These tragedies were not equal. The private grief required a prolonged period of mourning before becoming the form of grief that is always carried with you—a personal relic, a memory, an icon. The falling out changed the course and tenor of my public work, and led to me putting it on hiatus.
Totally relate, almost word for word. Just before the pandemic hit, a friend died suddenly, and then I was in a self-enforced lockdown trying to finish a book ... and then the globe shut down. My own world got so small it was a massive achievement just to go and get a coffee from the McDonald’s drive-thru. That was about as much community as I could handle. And yes, while I kept up Instagram posts and Substack etc, I got more jaded about them as well. I’m still not out of it either, so the best I can say is that you’re definitely not alone in what you’ve experienced. But how you’ve expressed it is a gift and I certainly appreciate the vulnerability.

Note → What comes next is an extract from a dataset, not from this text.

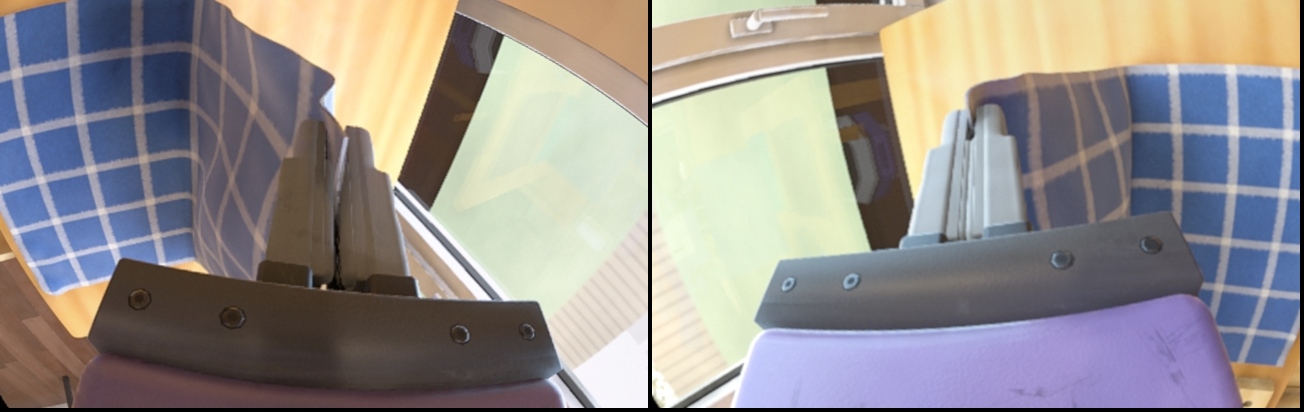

Lock down didn't affect me as much as others because I was already locked down by a medical crisis. Between 2018 and the present, I have been housebound due to three major spinal surgeries, a cervical surgery, and the resulting disabilities. I continue to battle pain, depression, and feeling cut off from the outside world.
I don't have any easy answers, but I can offer a listening ear and a compassionate spirit. pastormwm@gmail.com is my email. Blessings, Pastor Mark Wilson Martin, retired (78 years young and 53+ ordained).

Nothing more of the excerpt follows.